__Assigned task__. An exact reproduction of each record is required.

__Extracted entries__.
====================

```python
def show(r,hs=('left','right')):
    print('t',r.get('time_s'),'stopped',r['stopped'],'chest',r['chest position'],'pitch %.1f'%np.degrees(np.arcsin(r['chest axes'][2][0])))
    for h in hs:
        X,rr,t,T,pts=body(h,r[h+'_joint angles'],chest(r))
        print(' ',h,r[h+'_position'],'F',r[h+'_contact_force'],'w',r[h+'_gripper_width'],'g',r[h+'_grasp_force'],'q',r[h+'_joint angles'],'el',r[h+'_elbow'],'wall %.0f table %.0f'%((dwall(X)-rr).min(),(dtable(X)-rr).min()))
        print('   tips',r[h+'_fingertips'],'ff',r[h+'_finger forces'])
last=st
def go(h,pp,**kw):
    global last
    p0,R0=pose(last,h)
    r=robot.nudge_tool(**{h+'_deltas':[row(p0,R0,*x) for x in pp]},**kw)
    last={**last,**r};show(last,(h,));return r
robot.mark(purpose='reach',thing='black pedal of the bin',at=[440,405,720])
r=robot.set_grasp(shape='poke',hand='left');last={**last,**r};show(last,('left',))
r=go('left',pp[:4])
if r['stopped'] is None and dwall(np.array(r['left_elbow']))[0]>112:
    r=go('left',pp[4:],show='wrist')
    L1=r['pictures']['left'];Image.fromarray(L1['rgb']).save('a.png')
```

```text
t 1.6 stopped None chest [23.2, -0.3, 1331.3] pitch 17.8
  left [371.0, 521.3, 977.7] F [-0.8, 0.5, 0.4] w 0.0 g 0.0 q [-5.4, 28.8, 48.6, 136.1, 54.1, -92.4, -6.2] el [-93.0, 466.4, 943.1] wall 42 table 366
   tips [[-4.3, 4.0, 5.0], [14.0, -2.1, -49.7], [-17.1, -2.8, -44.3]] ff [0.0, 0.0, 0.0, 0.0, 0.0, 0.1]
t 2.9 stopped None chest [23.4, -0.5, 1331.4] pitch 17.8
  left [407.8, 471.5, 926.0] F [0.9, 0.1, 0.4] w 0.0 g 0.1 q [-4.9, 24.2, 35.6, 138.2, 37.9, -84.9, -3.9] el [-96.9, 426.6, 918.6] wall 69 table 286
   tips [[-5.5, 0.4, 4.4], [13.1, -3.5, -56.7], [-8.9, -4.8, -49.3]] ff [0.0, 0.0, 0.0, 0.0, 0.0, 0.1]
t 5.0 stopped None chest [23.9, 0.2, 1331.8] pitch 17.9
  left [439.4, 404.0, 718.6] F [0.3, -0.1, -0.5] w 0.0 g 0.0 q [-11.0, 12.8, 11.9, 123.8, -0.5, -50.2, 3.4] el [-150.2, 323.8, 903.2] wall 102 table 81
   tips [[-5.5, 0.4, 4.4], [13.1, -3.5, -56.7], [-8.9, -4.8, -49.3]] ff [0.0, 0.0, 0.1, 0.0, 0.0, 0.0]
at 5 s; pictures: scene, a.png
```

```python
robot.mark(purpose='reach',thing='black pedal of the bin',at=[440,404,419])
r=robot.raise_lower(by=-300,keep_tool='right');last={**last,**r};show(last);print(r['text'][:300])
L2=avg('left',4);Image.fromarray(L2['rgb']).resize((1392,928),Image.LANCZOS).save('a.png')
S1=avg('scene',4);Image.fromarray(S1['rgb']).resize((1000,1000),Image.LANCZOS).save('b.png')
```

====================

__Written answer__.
```python
def show(r,hs=('left','right')):
    print('t',r.get('time_s'),'stopped',r['stopped'],'chest',r['chest position'],'pitch %.1f'%np.degrees(np.arcsin(r['chest axes'][2][0])))
    for h in hs:
        X,rr,t,T,pts=body(h,r[h+'_joint angles'],chest(r))
        print(' ',h,r[h+'_position'],'F',r[h+'_contact_force'],'w',r[h+'_gripper_width'],'g',r[h+'_grasp_force'],'q',r[h+'_joint angles'],'el',r[h+'_elbow'],'wall %.0f table %.0f'%((dwall(X)-rr).min(),(dtable(X)-rr).min()))
        print('   tips',r[h+'_fingertips'],'ff',r[h+'_finger forces'])
last=st
def go(h,pp,**kw):
    global last
    p0,R0=pose(last,h)
    r=robot.nudge_tool(**{h+'_deltas':[row(p0,R0,*x) for x in pp]},**kw)
    last={**last,**r};show(last,(h,));return r
robot.mark(purpose='reach',thing='black pedal of the bin',at=[440,405,720])
r=robot.set_grasp(shape='poke',hand='left');last={**last,**r};show(last,('left',))
r=go('left',pp[:4])
if r['stopped'] is None and dwall(np.array(r['left_elbow']))[0]>112:
    r=go('left',pp[4:],show='wrist')
    L1=r['pictures']['left'];Image.fromarray(L1['rgb']).save('a.png')
```

```text
t 1.6 stopped None chest [23.2, -0.3, 1331.3] pitch 17.8
  left [371.0, 521.3, 977.7] F [-0.8, 0.5, 0.4] w 0.0 g 0.0 q [-5.4, 28.8, 48.6, 136.1, 54.1, -92.4, -6.2] el [-93.0, 466.4, 943.1] wall 42 table 366
   tips [[-4.3, 4.0, 5.0], [14.0, -2.1, -49.7], [-17.1, -2.8, -44.3]] ff [0.0, 0.0, 0.0, 0.0, 0.0, 0.1]
t 2.9 stopped None chest [23.4, -0.5, 1331.4] pitch 17.8
  left [407.8, 471.5, 926.0] F [0.9, 0.1, 0.4] w 0.0 g 0.1 q [-4.9, 24.2, 35.6, 138.2, 37.9, -84.9, -3.9] el [-96.9, 426.6, 918.6] wall 69 table 286
   tips [[-5.5, 0.4, 4.4], [13.1, -3.5, -56.7], [-8.9, -4.8, -49.3]] ff [0.0, 0.0, 0.0, 0.0, 0.0, 0.1]
t 5.0 stopped None chest [23.9, 0.2, 1331.8] pitch 17.9
  left [439.4, 404.0, 718.6] F [0.3, -0.1, -0.5] w 0.0 g 0.0 q [-11.0, 12.8, 11.9, 123.8, -0.5, -50.2, 3.4] el [-150.2, 323.8, 903.2] wall 102 table 81
   tips [[-5.5, 0.4, 4.4], [13.1, -3.5, -56.7], [-8.9, -4.8, -49.3]] ff [0.0, 0.0, 0.1, 0.0, 0.0, 0.0]
at 5 s; pictures: scene, a.png
```

```python
robot.mark(purpose='reach',thing='black pedal of the bin',at=[440,404,419])
r=robot.raise_lower(by=-300,keep_tool='right');last={**last,**r};show(last);print(r['text'][:300])
L2=avg('left',4);Image.fromarray(L2['rgb']).resize((1392,928),Image.LANCZOS).save('a.png')
S1=avg('scene',4);Image.fromarray(S1['rgb']).resize((1000,1000),Image.LANCZOS).save('b.png')
```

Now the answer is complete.